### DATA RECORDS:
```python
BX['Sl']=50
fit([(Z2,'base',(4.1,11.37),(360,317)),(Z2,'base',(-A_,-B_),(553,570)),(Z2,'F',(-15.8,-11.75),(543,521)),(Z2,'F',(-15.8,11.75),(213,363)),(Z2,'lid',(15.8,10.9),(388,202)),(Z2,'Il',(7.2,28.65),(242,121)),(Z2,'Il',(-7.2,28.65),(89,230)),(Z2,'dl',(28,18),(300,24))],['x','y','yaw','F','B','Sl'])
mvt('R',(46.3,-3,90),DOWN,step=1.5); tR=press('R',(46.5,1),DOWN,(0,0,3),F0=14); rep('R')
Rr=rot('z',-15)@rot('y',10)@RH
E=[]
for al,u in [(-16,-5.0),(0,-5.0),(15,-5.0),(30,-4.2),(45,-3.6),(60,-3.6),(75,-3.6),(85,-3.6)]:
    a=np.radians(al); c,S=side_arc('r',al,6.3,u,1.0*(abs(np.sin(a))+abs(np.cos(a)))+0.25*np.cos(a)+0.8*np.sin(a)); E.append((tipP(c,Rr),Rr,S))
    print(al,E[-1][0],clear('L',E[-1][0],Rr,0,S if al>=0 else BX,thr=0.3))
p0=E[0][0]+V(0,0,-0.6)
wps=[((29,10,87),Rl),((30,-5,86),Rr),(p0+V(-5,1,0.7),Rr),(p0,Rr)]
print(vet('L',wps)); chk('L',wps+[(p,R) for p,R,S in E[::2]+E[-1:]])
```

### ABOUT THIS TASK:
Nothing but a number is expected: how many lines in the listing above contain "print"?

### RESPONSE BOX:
2